The last mile of automation is not technology. It is people.
We built a machine that writes, illustrates, and publishes by itself. Then it failed — at the simplest possible step.
Last week, our automated publishing system broke.
上周,我们的自动发布系统出了故障。
The content was generated. The images were placed. The layout was fine. It just would not send. After hours of tracing, we found a missing piece of configuration — the system was silently swallowing everything, with no error, no warning.
内容生成了,图片配好了,排版也没问题,但就是发不出去。排查了半天,发现是一个底层配置缺失——系统默默把所有东西吞掉了,不报错,也不提醒。

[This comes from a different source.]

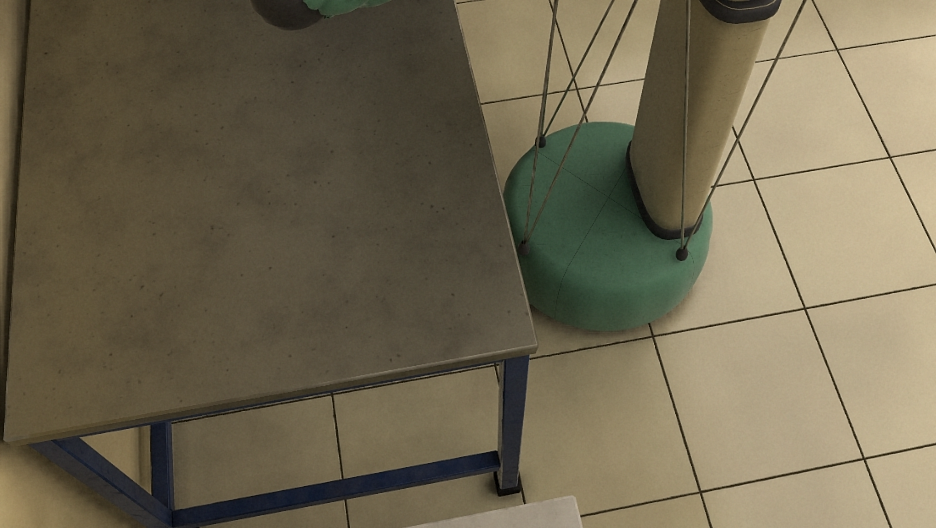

This made me think about a deeper problem. We like to believe automation means “people step back, machines take over.” But the opposite turns out to be closer to the truth. Good automation is not about removing people. It is about pulling them back in the moment something breaks.
这让我想到一个更深层的问题:我们总以为自动化就是”人退出,机器接管”。但事实恰恰相反——真正好的自动化,不是把人赶走,而是在出问题时第一时间把人拉回来。
So we changed our approach. We added forced confirmation at critical steps. Not because we don’t trust the machine — but because a silent failure is more dangerous than any bug.
后来我们调整了策略:在关键节点强制增加确认步骤。不是因为不信任机器,而是因为沉默的失败比任何 bug 都危险。
The interesting thing is that, after adding the human checks, the system became more stable. Because every “confirm” is an inspection, and every inspection is a chance to learn.
有意思的是,加了人工确认之后,系统反而跑得更稳了。因为每个”确认”都是一次检查,每次检查都是一次学习。
The stronger the tool, the clearer the boundary has to be.
工具越强大,边界越需要清晰。
Is there a step in your own workflow that “looks like it is running, but actually stopped a long time ago”?
你的工作流里,有没有哪个环节”看起来在跑,其实早就停了”?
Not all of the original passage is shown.